Most of the people that I've seen screaming that others shouldn't be called heroes are people that feel their sacrifices mean more than anyone else's. At the same time I've seen people that commit heinous crimes called a "hero", even as they face criminal charges for those crimes.

Caitlyn has shown "courage" and if you remove the ideal that the only heroes that exist are males, then Caitlyn - by the very definition of the word - qualifies as a hero. So do the many others that have publicly and privately stood up and fought for the rights of others. Rights that we all should inherently have.
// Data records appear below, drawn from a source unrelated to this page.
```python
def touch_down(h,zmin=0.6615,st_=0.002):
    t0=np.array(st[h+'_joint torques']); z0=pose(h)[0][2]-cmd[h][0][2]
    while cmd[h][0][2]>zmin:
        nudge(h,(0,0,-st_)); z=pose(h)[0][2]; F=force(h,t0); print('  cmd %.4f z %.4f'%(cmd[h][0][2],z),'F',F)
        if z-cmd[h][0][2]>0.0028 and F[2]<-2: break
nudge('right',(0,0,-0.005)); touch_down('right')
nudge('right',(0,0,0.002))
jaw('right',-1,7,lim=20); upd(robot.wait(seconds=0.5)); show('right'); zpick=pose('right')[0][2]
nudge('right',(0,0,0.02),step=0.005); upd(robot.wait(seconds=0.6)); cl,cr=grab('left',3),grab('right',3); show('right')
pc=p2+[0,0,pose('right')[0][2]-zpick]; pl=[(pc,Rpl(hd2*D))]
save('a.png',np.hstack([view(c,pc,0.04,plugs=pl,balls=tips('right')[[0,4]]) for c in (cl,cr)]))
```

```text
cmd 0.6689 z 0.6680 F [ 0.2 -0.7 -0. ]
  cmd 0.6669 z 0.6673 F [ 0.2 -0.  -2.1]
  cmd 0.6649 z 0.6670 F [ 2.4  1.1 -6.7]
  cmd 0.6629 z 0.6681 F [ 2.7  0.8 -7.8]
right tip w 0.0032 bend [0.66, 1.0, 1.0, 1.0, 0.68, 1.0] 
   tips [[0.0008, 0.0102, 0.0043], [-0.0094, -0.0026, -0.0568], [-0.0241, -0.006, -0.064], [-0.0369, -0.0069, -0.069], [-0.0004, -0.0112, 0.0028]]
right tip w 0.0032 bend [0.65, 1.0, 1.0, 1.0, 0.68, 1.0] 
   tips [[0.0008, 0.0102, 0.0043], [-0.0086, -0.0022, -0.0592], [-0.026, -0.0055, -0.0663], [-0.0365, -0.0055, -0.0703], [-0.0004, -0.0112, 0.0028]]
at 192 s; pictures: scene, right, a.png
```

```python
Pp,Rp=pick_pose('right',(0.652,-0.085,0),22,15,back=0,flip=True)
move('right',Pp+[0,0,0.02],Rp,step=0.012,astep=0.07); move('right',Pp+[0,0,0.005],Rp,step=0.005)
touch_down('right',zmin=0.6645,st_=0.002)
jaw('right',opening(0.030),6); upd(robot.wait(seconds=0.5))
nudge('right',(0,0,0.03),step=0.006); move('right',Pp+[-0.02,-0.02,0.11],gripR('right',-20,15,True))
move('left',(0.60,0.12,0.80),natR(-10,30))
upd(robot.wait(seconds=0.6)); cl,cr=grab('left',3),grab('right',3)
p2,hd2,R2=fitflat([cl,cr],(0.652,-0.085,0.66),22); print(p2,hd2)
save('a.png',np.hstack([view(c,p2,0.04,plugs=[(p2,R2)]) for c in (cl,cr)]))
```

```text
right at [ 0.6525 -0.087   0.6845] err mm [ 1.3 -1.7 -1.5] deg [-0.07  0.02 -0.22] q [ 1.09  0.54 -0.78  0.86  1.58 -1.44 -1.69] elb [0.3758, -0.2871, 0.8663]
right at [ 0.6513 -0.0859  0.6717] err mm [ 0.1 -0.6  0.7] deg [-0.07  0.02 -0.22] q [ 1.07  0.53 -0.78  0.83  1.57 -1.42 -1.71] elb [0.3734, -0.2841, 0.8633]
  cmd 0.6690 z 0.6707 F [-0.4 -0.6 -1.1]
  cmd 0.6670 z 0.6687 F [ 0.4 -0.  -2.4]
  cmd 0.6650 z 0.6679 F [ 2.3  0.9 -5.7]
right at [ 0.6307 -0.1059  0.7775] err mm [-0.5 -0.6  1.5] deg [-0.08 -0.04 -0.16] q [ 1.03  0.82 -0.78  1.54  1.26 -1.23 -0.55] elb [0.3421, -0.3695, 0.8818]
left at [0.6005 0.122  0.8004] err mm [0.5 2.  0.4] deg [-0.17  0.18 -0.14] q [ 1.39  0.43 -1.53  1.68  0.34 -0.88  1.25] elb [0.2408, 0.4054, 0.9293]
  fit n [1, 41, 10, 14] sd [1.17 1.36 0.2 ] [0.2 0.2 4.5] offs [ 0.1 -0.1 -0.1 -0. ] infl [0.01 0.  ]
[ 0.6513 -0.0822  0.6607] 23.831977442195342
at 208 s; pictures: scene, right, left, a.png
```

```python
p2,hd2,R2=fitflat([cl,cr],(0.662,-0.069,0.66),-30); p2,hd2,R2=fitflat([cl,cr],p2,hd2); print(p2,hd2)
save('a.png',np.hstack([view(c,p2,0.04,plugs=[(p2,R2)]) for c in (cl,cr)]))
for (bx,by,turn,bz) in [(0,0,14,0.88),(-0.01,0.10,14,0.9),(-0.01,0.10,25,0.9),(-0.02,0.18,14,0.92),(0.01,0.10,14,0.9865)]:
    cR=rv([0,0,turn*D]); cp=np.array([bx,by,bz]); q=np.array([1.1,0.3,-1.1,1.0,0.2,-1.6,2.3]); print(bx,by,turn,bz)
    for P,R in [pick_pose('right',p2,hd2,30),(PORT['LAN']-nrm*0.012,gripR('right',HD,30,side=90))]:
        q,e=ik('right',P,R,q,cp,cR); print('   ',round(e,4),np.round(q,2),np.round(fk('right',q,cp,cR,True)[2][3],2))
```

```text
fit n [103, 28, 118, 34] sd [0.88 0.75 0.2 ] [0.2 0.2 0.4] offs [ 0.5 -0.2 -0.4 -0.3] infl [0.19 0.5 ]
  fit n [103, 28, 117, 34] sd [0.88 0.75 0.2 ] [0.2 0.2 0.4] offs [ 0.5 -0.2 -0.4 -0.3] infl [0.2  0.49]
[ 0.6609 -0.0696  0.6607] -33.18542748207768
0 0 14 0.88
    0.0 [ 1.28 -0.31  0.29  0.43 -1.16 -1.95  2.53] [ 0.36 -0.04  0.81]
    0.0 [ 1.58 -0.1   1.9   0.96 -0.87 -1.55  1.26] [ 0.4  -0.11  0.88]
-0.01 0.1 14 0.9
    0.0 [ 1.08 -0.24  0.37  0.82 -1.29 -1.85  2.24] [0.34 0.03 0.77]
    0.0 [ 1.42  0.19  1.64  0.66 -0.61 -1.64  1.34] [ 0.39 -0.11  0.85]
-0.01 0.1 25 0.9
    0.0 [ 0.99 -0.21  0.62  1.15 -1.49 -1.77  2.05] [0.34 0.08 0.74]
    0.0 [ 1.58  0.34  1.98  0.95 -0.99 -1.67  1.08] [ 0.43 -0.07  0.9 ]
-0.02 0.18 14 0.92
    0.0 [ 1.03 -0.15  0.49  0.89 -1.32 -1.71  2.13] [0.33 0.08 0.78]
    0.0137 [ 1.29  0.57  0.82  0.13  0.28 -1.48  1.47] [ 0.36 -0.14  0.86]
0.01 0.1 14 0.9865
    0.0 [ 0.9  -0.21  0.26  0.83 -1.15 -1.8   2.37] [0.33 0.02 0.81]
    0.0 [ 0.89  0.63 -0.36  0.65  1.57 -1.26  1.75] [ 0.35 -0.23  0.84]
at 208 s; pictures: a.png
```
Rights that I have seen many soldiers say they proudly fight for, even if they don't agree with personal choices.

Speaking of soldiers, I've seen soooo many posts lately that state the ONLY TRUE HERO is a soldier and NEVER will anyone transgender be considered a hero.

When I see this, I think of one soldier in particular. A soldier who stated, “I have been a team and squad leader, a crew chief, and a machine gun section chief. I have been on over 400 combat missions in Iraq and Afghanistan, and fought side-by-side in foxholes and remote operating bases. As I fight for my country in foreign lands, all I want it is to be able to serve openly while keeping the job that I love."

I think that every solider would agree that this man is a hero. So, take a moment to Google him. He should be fairly easy to find.